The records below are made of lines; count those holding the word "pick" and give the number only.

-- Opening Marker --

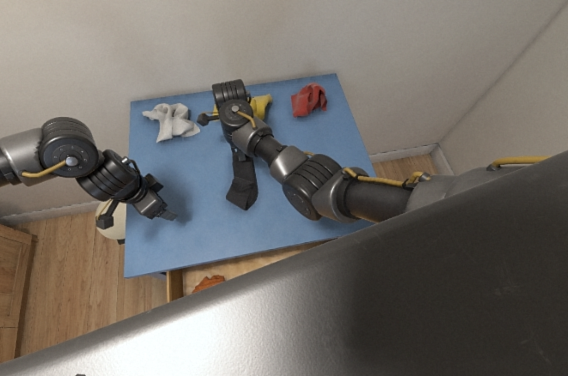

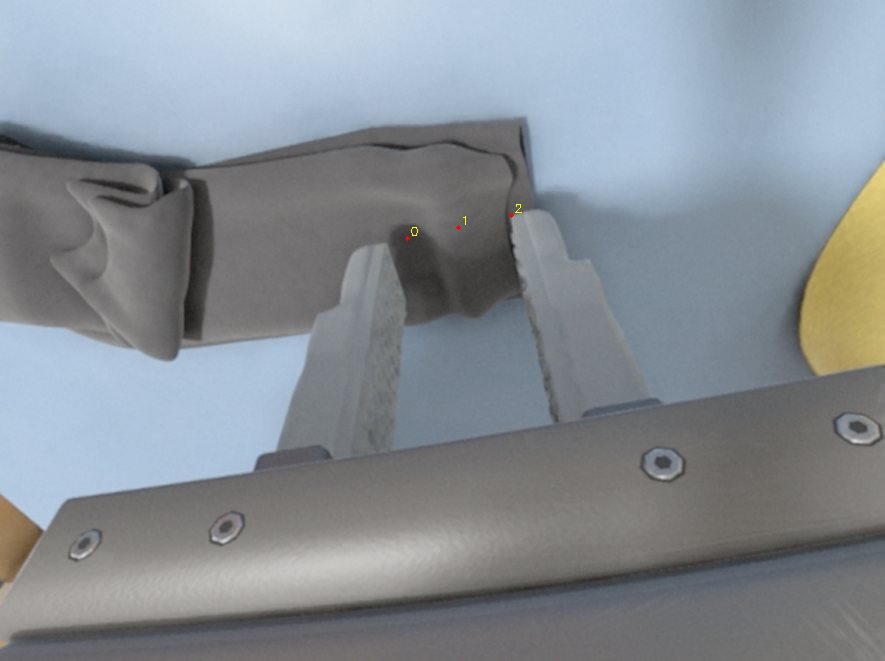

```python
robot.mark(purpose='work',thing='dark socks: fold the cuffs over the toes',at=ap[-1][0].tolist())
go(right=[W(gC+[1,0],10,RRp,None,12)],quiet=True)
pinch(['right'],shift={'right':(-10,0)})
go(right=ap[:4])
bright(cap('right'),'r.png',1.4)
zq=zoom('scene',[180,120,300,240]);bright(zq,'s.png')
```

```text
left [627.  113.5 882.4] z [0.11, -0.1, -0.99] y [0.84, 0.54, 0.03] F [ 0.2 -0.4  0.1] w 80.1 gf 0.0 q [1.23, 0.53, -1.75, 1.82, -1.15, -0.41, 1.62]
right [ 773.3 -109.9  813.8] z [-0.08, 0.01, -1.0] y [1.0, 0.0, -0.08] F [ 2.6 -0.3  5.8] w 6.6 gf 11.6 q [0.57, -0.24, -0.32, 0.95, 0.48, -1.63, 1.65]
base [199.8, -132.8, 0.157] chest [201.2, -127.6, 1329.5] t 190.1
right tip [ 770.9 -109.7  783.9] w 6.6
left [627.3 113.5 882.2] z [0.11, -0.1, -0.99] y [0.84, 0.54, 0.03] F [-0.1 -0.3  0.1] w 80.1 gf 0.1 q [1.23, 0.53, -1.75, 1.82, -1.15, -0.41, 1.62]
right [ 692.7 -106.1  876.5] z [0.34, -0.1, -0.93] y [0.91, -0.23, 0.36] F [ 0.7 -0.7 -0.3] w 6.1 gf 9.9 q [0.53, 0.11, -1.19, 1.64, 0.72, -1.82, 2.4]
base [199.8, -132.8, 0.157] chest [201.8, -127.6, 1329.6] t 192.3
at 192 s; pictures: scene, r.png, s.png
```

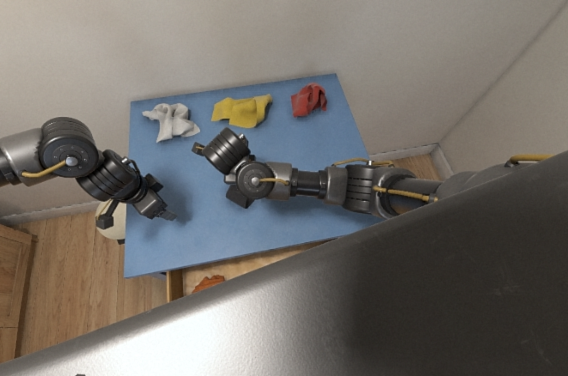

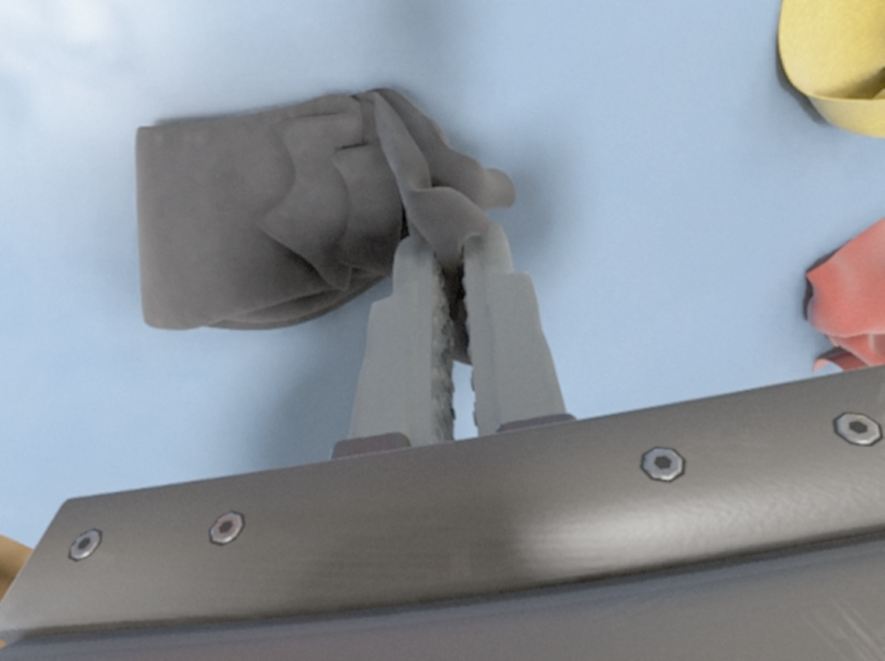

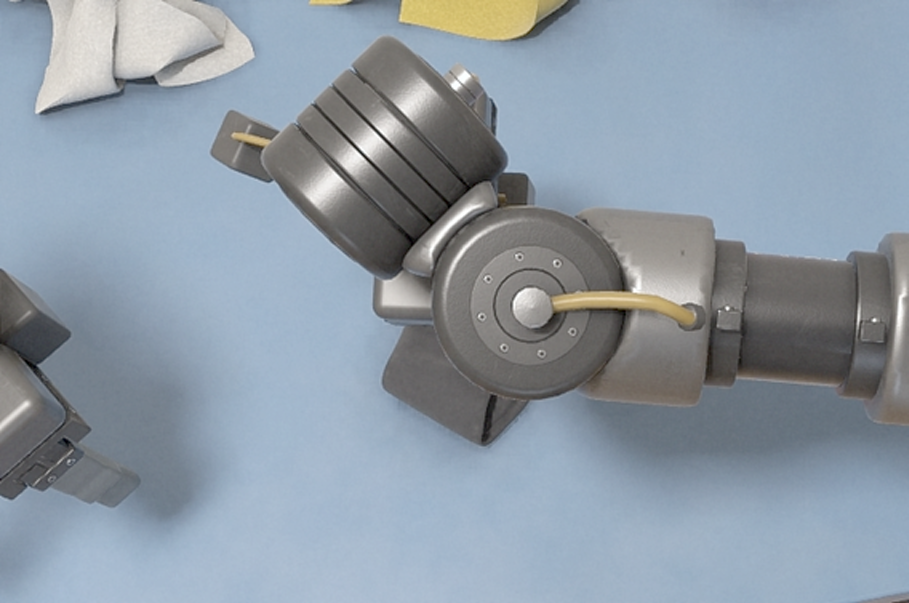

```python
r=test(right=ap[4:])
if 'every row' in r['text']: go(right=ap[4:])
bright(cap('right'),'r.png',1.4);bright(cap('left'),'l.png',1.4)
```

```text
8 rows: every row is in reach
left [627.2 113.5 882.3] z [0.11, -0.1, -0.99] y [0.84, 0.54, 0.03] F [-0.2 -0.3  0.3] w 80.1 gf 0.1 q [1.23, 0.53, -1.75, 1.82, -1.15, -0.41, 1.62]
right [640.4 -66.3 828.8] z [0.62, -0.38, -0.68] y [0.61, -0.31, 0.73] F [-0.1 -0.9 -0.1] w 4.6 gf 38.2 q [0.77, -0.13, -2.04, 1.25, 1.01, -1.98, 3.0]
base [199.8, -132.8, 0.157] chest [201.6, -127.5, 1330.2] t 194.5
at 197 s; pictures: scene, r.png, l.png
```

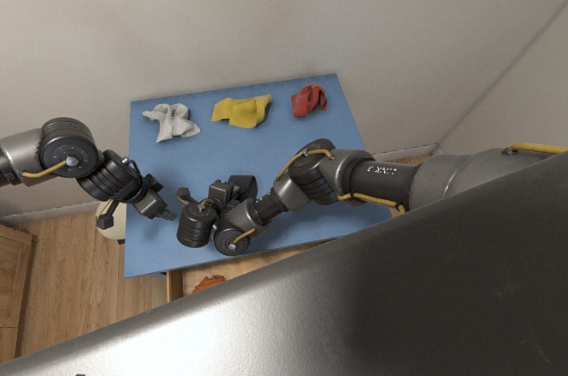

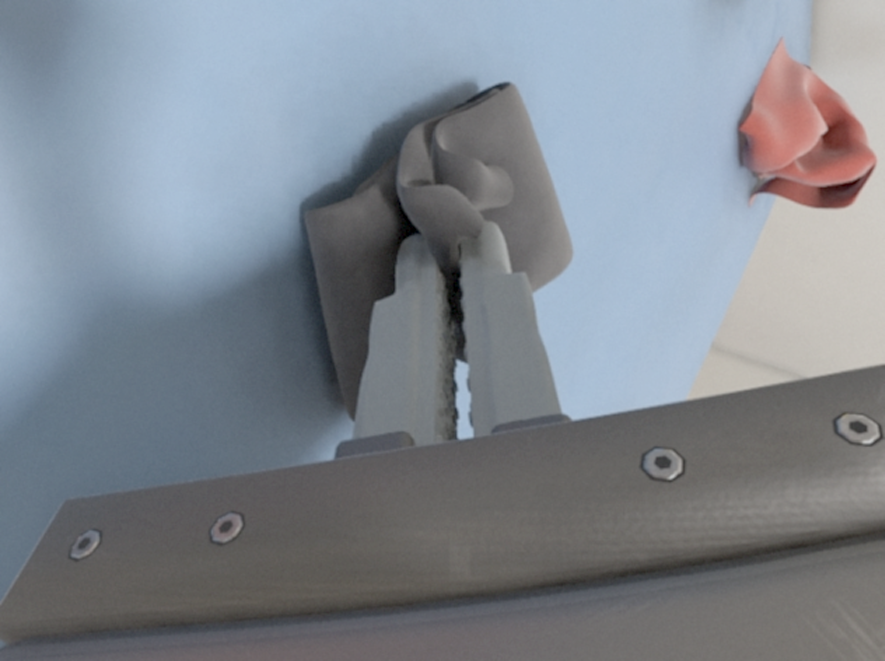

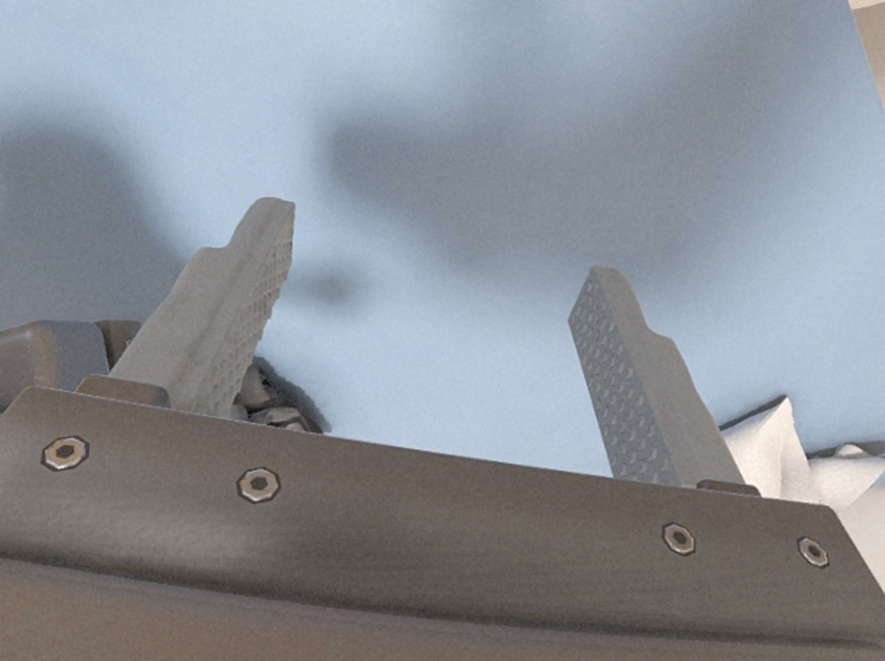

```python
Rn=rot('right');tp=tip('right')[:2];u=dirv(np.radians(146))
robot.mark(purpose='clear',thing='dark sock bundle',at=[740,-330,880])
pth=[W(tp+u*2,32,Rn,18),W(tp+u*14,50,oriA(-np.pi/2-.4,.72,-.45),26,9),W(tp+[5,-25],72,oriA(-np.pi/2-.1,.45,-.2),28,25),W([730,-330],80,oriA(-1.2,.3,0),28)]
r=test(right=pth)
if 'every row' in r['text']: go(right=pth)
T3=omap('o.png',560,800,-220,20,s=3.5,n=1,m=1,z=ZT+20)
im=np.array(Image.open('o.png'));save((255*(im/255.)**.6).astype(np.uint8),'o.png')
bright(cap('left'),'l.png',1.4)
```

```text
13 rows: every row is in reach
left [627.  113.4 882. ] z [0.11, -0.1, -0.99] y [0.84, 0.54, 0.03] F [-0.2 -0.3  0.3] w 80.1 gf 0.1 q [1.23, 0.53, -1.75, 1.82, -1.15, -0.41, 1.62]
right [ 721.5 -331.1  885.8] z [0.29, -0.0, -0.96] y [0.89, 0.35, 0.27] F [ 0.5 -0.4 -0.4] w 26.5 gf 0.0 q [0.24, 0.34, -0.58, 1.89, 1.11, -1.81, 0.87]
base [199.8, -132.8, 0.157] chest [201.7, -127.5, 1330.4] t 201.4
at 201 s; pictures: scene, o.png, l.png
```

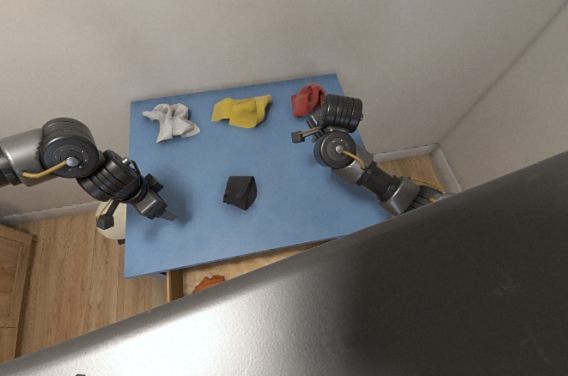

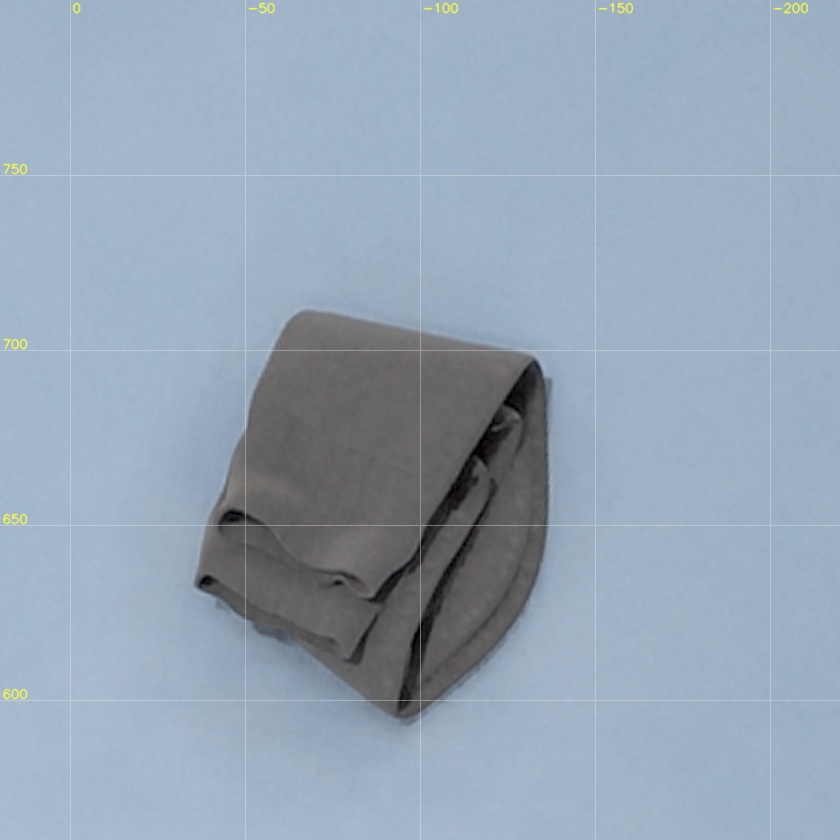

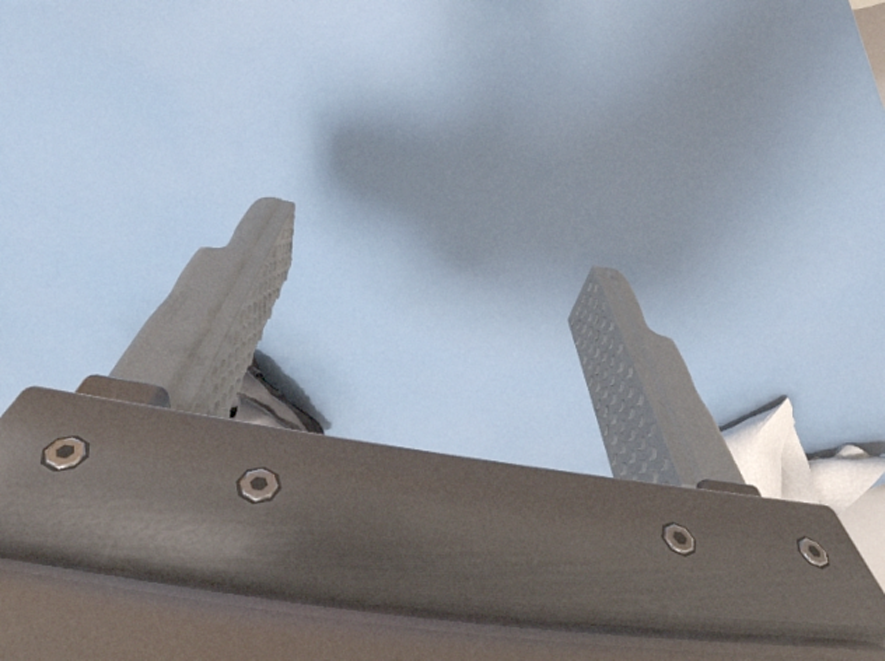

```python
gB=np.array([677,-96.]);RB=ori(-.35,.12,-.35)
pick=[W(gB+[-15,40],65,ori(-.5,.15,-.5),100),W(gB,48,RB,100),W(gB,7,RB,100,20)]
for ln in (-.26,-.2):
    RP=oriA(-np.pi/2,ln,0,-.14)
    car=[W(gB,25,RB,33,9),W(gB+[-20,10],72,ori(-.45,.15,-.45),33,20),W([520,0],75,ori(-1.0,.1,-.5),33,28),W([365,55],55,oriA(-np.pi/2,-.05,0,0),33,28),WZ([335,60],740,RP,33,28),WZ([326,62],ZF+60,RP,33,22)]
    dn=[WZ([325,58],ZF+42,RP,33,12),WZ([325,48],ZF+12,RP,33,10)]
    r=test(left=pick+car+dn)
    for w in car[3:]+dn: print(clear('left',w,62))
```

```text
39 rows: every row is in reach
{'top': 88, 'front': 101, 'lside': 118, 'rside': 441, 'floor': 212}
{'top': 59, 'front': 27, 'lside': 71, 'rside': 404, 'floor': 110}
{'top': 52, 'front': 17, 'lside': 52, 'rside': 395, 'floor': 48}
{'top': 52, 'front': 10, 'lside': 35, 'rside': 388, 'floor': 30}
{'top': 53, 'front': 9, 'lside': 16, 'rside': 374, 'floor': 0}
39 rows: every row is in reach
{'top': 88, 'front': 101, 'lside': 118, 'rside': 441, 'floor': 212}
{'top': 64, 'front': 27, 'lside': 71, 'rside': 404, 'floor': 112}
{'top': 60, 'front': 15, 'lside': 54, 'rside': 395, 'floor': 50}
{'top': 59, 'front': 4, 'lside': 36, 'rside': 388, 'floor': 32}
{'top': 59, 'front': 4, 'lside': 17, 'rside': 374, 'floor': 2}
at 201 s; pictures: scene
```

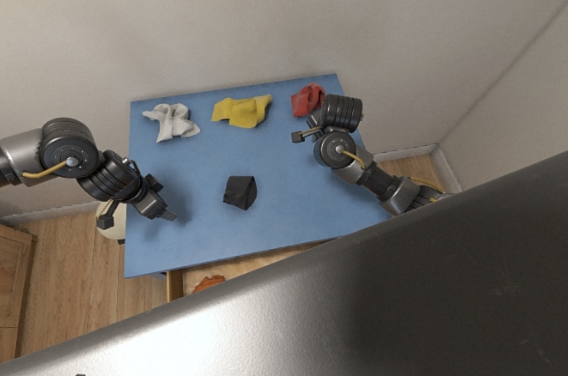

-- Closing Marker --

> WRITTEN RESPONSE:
2